Famiglia (foto di Mario 0107 - Pixabay)

Si dirà che il papa è vicino alla Lega o che ha parlato solo da cristiano?

Il Papa: la famiglia è solo tra uomo e donna
di Antonello Cannarozzo

Il neo ministro per la Famiglia  Lorenzo Fontana, nelle scorse settimane ha fatto due affermazioni che hanno suscitato aspre polemiche.

Ha dichiarato, in estrema sintesi, pur tra molti distinguo, che le famiglie, sono solo quelle naturali formate da un uomo e una donna escludendo di fatto tutte quelle unioni formate da coppie dello stesso sesso, le quali non sono estromesse da alcun diritto, come afferma la legge sulle unioni civili, ma appunto sono unioni e non famiglie.

Come sappiamo si sono levati nei confronti del ministro delle critiche assai violente in primis dalle associazioni per i diritti omosessuali che si sono sentite di nuovo emarginate dopo anni di lotte per l’emancipazione, ma anche da alcuni settori della politica e dai settori più progressisti della Chiesa.

Altro argomento tabù che il ministro ha voluto toccare è il tema dell’aborto.

In una società che invecchia è il caso di rivedere, insieme alle politiche sulla famiglia anche l’interruzione di gravidanza dando alla donna più strumenti per non abortire evitando così non solo di sopprimere la vita del feto, ma evitando un doloroso vulnus che si porterebbe tutta la vita.

Dunque, due temi scottanti che hanno innescato le durissime contestazioni a cui abbiamo accennato, ma che adesso, almeno per coerenza, dovranno scatenarsi anche contro papa Francesco che ha affrontato questi due temi senza tanti giri di parole.

Il Papa ha affermato, durante un incontro con l’associazione del Forum delle Famiglie che: "Fa dolore dirlo - ha detto a braccio - Oggi si parla di famiglie diversificate, di diversi tipi di famiglie. Si è vero che la parola famiglia è analoga, ma la famiglia è immagine di Dio. Uomo e donna, è una sola. Sono immagine e somiglianza di Dio. San Paolo lo chiama mistero grande, sacramento grande. Può darsi che non siano credenti, ma se si amano e uniscono in matrimonio sono a immagine e somiglianza di Dio. Per questo il matrimonio è un sacramento grande". 

Parole chiare che non hanno bisogno di commenti o precisazioni, ma non contento ha osato anche lui parlare anche contro l’aborto, che per la Chiesa, fino a prova contraria, rimane un peccato gravissimo, e soprattutto contro ciò che Bergoglio ha definito ‘l’aborto selettivo’.
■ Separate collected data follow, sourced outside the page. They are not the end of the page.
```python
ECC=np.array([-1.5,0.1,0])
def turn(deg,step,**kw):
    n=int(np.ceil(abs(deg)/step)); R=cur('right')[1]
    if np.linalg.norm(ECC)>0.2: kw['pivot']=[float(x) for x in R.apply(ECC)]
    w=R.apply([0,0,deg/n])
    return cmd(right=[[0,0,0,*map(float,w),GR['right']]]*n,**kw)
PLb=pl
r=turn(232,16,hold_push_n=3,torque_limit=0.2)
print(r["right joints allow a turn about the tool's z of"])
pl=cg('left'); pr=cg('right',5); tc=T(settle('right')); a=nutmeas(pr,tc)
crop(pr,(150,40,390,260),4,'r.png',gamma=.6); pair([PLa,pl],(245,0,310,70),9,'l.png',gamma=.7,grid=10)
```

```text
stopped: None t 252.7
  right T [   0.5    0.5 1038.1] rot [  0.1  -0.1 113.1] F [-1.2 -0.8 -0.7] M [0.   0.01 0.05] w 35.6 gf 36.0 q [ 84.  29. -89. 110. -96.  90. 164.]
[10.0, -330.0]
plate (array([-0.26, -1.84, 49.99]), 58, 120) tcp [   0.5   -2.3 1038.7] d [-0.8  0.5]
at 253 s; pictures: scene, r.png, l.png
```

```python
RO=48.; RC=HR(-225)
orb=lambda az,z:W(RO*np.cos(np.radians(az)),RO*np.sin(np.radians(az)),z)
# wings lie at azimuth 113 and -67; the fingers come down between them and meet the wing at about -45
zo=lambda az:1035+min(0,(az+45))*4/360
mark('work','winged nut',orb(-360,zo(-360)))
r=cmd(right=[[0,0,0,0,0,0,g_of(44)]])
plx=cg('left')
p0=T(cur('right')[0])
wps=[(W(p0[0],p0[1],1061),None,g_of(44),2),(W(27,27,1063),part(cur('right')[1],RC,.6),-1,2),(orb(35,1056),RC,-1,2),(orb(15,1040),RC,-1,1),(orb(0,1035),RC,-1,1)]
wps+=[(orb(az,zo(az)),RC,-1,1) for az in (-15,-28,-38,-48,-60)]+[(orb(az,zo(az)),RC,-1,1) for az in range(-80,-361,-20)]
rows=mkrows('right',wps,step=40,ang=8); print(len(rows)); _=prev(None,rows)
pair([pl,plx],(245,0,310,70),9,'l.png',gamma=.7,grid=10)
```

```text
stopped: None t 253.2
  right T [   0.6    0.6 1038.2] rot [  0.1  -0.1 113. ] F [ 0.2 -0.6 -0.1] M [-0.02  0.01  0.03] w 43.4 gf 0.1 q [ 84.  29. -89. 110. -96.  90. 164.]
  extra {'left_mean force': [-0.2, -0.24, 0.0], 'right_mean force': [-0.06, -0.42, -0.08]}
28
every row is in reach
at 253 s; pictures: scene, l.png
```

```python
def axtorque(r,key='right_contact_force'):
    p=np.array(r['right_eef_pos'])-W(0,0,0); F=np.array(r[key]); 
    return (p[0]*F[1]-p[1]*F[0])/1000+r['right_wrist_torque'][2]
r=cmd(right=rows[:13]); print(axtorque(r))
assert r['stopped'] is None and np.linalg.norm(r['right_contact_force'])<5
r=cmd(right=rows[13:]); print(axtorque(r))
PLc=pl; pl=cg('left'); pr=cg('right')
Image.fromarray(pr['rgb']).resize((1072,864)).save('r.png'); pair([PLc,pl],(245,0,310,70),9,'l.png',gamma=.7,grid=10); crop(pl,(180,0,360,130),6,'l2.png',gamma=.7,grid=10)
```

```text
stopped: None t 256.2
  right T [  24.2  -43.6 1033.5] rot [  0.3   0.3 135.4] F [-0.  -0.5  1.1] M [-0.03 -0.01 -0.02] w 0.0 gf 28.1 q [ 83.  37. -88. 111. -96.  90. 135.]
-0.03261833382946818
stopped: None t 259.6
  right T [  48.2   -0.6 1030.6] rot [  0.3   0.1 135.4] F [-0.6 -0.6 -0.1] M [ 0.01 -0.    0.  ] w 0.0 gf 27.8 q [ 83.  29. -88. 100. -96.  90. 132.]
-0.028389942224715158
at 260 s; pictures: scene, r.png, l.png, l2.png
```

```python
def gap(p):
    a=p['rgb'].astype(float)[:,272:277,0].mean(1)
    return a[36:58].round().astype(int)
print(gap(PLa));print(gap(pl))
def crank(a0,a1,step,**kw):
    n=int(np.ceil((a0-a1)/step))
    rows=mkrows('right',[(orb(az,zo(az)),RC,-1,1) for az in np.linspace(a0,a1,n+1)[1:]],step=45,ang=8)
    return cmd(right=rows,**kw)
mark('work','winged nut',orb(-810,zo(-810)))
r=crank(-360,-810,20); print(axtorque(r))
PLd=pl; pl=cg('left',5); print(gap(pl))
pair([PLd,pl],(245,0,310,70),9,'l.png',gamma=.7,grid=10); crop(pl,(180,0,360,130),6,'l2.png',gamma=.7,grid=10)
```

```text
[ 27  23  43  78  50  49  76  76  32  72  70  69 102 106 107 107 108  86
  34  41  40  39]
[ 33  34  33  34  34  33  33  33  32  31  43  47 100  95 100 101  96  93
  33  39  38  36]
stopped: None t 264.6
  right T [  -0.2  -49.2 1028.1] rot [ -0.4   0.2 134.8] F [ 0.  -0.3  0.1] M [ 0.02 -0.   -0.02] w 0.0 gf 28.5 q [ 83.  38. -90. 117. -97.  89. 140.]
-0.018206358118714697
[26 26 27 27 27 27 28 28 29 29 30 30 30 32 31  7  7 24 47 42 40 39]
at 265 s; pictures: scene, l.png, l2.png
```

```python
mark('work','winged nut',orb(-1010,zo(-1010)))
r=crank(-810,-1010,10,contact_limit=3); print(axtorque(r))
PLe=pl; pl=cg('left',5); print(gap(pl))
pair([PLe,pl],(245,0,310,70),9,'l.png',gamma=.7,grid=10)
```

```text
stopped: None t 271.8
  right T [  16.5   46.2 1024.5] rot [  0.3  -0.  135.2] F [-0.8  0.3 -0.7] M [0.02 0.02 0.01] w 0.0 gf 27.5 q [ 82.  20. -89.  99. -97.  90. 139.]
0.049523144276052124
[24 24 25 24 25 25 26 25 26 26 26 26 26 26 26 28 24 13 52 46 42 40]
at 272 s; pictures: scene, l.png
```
"Ho sentito dire – ha proseguito - che è di moda, o almeno abituale, che quando nei primi mesi di gravidanza si fanno gli studi per vedere se il bambino non sta bene o viene con qualcosa, la prima offerta è: lo mandiamo via. L'omicidio dei bambini: per risolvere la vita tranquilla si fa fuori un innocente"ricordando amaramente ha proseguito che "i figli sono il dono più grande, i figli che si ricevono come vengono, come Dio li manda" anche se "a volte sono malati".

Infine ha voluto raccontare un breve aneddoto della sua infanzia.

Da ragazzo la maestra che insegnava storia ci diceva della famosa rupe del monte Taigeto a Sparta, per salvaguardare la purezza dei bambini, venivano buttati giù quelli malformati. Un'atrocità, ma noi facciamo lo stesso”.

“Perché - si è chiesto ancora il Papa, ad alta voce - non si vedono nani per la strada? Perché il protocollo di tanti medici dice: viene male, mandiamolo via". "Il secolo scorso - ha scandito ancora il Pontefice - tutto il mondo si è scandalizzato per quello che facevano i nazisti. Oggi facciamo lo stesso, ma con i guanti bianchi".

Papa Francesco con queste sue affermazioni non ha fatto altro che ribadire i fondamenti cristiani della vita, ma ora bisognerà aspettare se anche nei suoi confronti saranno mosse le dure critiche dalle varie associazioni per i diritti civili di vario colore come è avvenuto per il ministro Fontana.

Come capita in questi casi per non contraddire la figura di Bergoglio, eletta a simbolo di un certo progressismo mondiale, si dirà che il Papa non è certo un ministro della Repubblica italiana, che governa un altro Stato, è a capo di una religione e così via, e le accuse di omofobia o contro la libertà della donna saranno certamente annacquate, anche se non mancherà chi penserà che anche il Papa sotto sotto sia anch’egli divenuto un po’ leghista.